Seeking close ties with US President Donald Trump, Duda has vowed to tighten already restrictive laws against abortion, and campaigned against LGBT rights.
Trump on Monday congratulated Duda on his “historic re-election.”
“Looking forward to continuing our important work together,” he wrote on Twitter.
The incumbent won a new five-year term with 51.03 percent of Sunday’s vote against 48.97 percent for Warsaw’s liberal mayor Rafal Trzaskowski, according to final results from
the country’s electoral commission.
Trzaskowski had vowed to mend ties with the European Union.

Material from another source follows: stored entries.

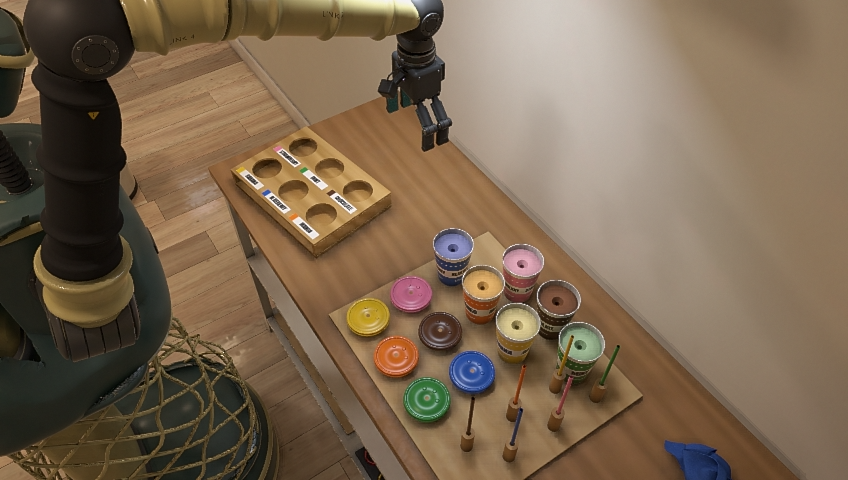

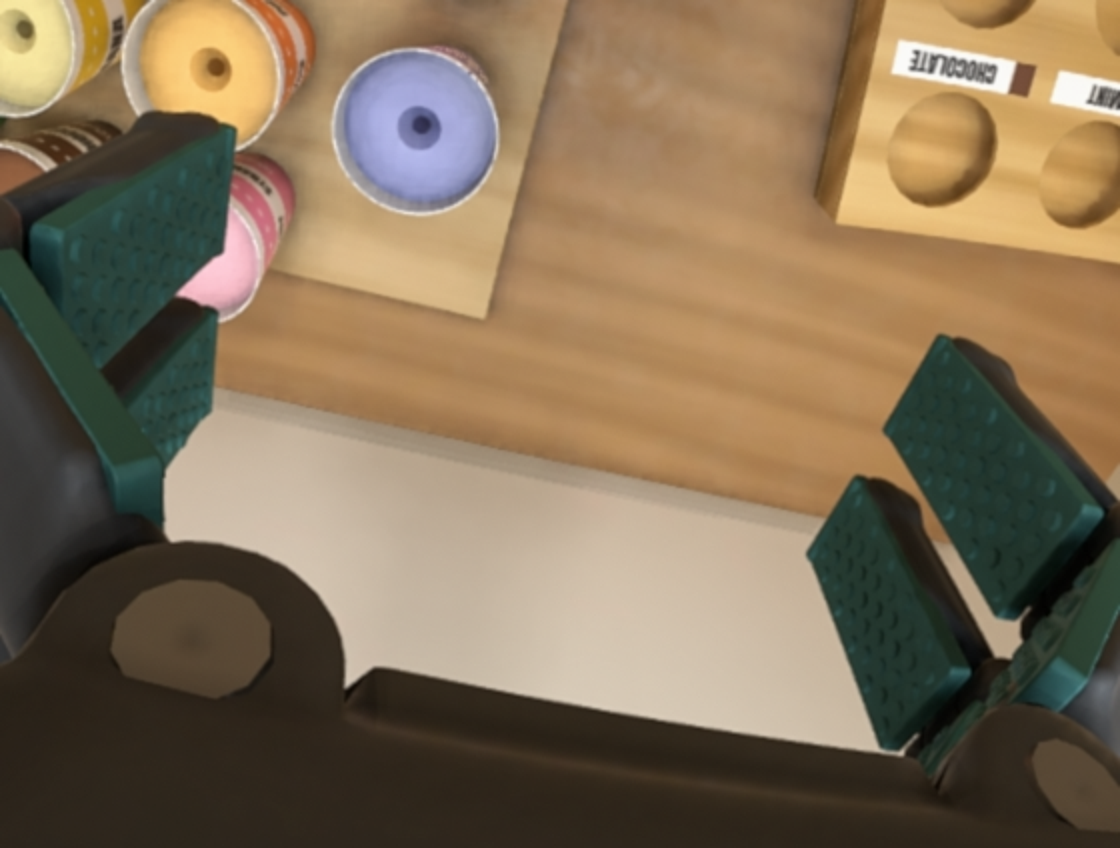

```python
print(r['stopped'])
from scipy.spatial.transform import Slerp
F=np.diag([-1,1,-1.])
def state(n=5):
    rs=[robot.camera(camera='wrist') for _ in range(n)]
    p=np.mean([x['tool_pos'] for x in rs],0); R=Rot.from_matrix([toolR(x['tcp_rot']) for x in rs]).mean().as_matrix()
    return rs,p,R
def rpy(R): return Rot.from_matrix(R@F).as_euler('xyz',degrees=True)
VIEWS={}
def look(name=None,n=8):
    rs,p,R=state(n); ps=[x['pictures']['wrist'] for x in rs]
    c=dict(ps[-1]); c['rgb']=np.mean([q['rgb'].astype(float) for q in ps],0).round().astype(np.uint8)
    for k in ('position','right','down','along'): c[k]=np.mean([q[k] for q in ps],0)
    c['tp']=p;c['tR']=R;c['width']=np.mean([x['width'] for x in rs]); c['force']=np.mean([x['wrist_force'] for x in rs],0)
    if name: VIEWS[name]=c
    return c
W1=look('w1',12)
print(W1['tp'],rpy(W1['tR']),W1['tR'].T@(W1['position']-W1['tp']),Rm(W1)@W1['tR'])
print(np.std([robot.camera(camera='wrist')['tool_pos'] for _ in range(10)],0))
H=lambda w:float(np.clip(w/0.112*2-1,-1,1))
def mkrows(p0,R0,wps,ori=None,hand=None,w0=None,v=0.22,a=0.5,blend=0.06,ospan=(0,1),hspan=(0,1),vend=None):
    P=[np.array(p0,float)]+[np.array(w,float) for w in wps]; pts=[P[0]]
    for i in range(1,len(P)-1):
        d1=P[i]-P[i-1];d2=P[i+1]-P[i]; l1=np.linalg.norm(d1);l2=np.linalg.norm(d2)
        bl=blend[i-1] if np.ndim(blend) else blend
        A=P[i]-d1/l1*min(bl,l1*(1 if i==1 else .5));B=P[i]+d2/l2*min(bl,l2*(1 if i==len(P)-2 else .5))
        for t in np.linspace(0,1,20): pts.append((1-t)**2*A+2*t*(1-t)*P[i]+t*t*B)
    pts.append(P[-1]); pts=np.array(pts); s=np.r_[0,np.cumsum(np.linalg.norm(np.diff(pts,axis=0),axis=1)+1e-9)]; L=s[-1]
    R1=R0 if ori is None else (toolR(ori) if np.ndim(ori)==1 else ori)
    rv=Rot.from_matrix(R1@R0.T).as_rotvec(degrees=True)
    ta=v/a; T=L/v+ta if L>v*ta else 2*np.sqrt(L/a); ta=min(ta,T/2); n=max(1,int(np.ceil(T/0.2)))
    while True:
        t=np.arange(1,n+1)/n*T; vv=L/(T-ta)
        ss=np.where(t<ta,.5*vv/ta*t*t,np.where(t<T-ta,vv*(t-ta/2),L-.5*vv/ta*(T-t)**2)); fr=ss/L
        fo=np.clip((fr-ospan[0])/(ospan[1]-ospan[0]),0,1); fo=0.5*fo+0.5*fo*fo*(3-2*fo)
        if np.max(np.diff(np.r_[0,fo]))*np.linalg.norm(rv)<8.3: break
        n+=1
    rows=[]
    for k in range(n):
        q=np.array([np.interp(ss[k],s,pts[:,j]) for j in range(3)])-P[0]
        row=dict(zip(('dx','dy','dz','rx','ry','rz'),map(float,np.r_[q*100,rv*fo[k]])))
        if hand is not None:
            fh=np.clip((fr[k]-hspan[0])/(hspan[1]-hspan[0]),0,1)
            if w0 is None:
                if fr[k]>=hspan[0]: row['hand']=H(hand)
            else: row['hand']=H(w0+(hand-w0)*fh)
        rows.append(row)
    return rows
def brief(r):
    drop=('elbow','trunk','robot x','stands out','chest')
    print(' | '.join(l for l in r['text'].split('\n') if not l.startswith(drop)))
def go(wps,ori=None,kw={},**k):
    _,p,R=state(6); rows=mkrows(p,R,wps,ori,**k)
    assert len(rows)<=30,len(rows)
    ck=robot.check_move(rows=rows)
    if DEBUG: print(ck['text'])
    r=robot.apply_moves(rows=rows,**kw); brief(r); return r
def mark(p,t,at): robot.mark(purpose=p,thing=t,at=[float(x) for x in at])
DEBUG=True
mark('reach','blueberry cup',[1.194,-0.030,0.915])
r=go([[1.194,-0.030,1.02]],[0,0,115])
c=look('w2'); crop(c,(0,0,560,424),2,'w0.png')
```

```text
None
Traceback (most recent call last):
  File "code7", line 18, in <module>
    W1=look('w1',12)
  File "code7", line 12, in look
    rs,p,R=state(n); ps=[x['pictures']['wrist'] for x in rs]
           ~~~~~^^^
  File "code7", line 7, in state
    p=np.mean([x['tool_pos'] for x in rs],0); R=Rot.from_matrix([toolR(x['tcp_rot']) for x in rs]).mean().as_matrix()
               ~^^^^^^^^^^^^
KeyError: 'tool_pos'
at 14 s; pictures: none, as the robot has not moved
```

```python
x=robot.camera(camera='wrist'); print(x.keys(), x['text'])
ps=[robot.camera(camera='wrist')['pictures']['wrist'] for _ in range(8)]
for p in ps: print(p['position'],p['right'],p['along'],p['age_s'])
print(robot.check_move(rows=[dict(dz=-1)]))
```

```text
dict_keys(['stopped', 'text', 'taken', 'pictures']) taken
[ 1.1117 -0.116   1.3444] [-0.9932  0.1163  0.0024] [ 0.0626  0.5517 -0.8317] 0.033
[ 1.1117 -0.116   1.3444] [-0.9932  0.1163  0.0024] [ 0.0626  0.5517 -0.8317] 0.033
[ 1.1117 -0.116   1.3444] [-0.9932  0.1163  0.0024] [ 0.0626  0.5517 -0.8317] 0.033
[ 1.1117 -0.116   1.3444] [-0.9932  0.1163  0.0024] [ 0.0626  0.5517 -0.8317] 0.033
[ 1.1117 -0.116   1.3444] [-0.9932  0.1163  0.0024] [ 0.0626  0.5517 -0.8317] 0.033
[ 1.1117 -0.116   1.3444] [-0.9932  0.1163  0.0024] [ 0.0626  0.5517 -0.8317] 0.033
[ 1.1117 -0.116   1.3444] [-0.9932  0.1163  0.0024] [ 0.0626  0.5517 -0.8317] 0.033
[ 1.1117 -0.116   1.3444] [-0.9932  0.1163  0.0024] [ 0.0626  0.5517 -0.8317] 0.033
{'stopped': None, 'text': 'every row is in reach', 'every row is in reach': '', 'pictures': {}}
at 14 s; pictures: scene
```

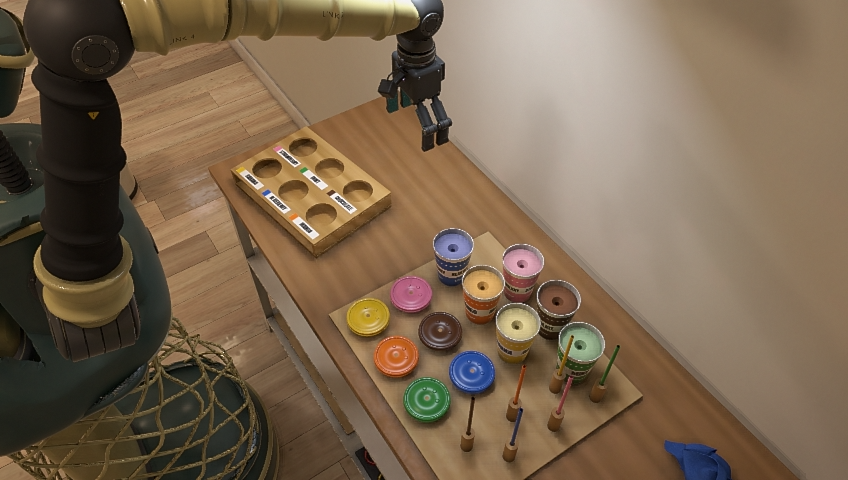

European Commission president Ursula von der Leyen congratulated Duda on his win, tweeting that she looked “forward to working with him on the many challenges Europe and Poland have to face together.”
Trzaskowski had vowed to mend ties with the European Union.
Experts said the result means the governing PiS party, which has been criticized at home and abroad for reforms of the judiciary seen as eroding democratic freedoms, will face a more confident opposition.
“President Duda has won the election, but the real success is for Rafal Trzaskowski and the opposition which has gained ground,” said Kazimierz Kik, a political expert from Kielce University.
Anna Materska-Sosnowska, a Warsaw University political scientist, warned there was a “realistic” risk that Poland could begin to resemble Hungary, which has been accused of drifting towards authoritarianism under nationalist Prime Minister Viktor Orban.